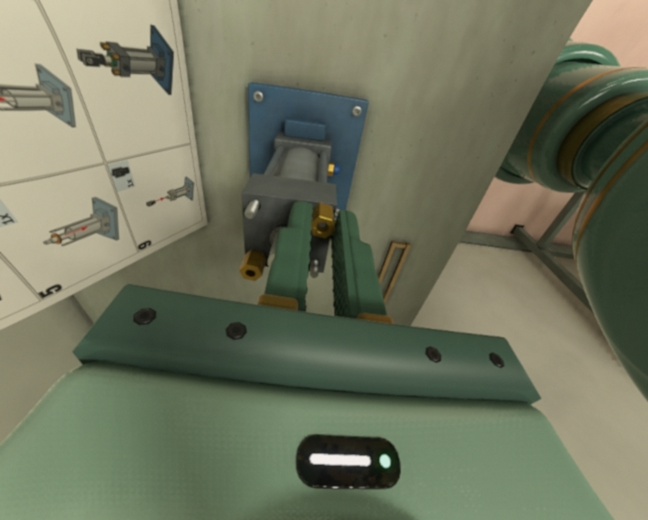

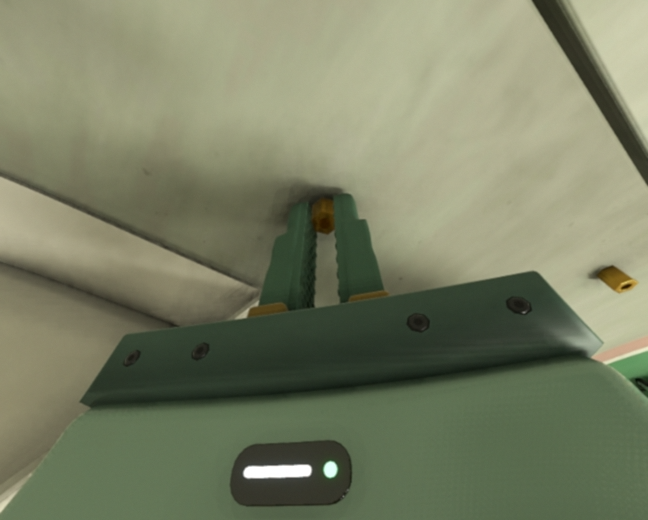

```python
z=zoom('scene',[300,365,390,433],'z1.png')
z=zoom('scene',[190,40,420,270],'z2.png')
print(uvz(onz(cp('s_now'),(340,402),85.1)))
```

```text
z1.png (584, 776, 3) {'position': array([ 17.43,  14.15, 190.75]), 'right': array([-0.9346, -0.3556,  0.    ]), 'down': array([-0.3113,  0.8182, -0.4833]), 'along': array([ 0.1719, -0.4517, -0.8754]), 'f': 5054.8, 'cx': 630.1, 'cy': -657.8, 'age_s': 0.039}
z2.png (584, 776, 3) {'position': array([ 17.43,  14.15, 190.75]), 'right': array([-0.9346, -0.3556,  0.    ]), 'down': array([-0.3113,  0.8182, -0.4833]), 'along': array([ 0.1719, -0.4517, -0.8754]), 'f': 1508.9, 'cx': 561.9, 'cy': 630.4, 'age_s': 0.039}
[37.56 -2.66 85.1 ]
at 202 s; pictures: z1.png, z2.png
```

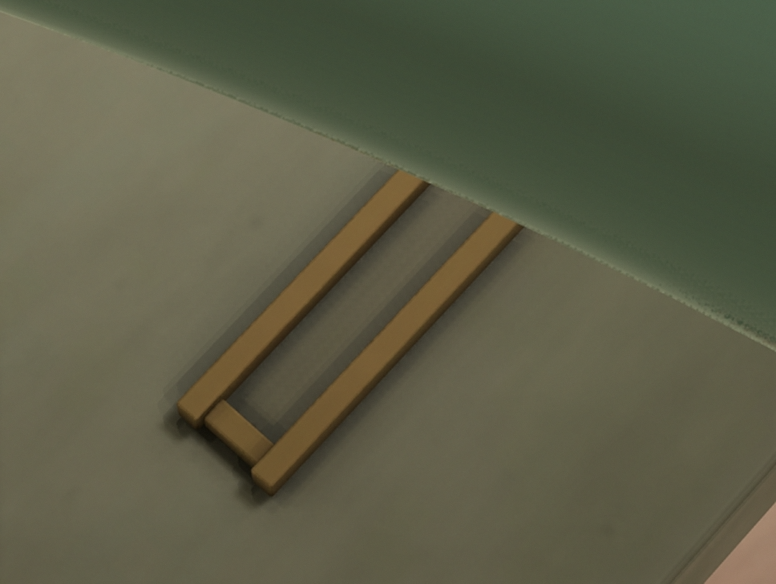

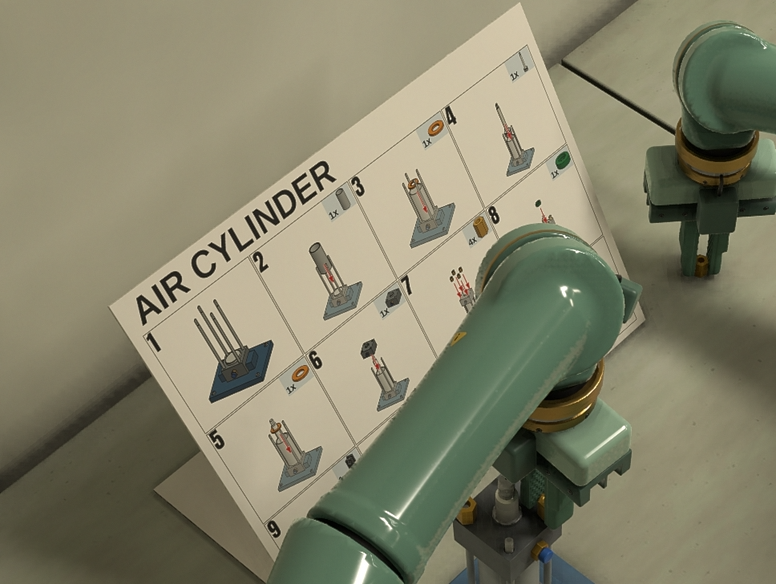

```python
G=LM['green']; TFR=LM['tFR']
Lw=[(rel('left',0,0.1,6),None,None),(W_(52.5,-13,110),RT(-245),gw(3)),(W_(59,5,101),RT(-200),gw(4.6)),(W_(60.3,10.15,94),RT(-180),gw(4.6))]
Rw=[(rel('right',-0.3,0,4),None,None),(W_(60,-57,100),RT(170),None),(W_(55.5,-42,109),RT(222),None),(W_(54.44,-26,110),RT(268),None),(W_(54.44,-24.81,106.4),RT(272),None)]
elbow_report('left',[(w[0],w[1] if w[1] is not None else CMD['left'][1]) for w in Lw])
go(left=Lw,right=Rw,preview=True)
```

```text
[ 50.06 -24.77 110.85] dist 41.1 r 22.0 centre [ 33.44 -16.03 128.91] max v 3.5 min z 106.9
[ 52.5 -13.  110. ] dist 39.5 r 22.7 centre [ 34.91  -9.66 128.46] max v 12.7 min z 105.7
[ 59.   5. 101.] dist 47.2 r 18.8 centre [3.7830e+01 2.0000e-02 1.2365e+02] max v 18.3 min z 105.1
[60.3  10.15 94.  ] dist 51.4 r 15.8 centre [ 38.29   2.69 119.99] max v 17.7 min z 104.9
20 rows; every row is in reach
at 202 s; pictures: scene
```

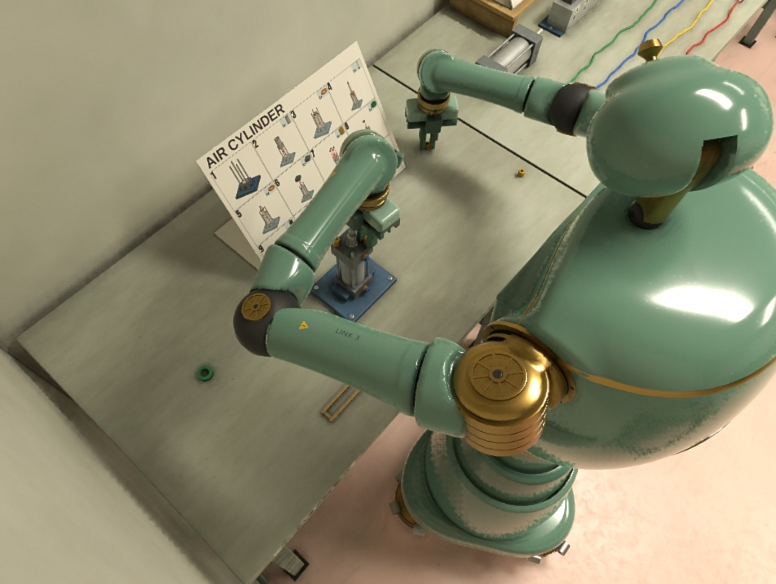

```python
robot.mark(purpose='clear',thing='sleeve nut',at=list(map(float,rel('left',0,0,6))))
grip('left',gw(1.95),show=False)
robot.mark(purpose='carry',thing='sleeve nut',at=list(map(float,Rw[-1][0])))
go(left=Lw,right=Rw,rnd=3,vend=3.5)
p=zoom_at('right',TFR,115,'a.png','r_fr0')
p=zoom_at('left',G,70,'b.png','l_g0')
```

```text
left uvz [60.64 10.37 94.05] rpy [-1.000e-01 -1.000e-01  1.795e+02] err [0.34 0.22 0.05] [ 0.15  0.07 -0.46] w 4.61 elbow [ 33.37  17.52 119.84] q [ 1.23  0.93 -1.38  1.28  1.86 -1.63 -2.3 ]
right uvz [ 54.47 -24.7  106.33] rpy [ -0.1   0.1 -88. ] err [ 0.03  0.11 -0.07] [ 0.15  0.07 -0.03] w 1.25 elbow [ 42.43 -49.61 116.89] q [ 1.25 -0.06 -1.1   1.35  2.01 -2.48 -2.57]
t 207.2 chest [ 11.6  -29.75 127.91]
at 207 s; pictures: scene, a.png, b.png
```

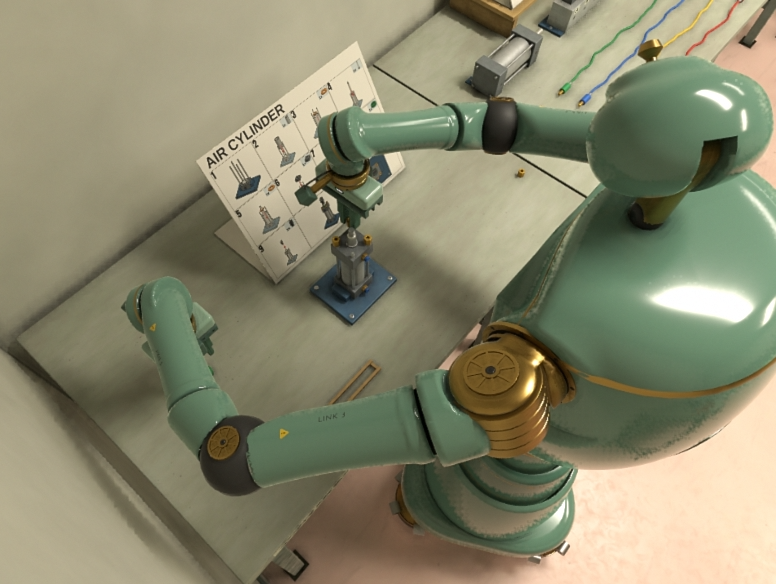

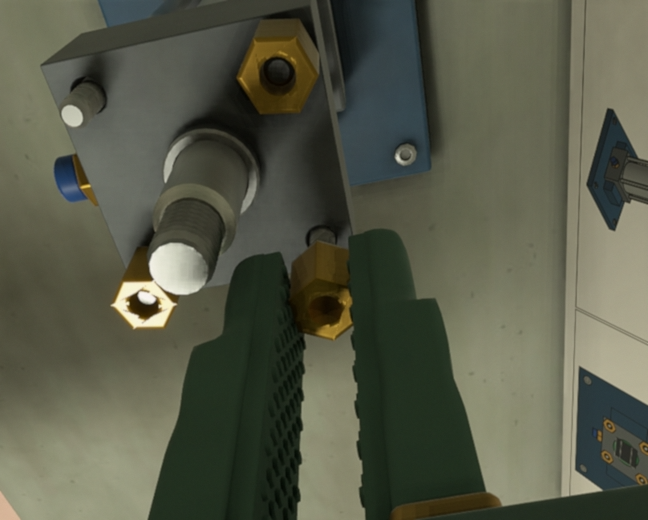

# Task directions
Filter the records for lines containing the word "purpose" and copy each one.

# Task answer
robot.mark(purpose='clear',thing='sleeve nut',at=list(map(float,rel('left',0,0,6))))
robot.mark(purpose='carry',thing='sleeve nut',at=list(map(float,Rw[-1][0])))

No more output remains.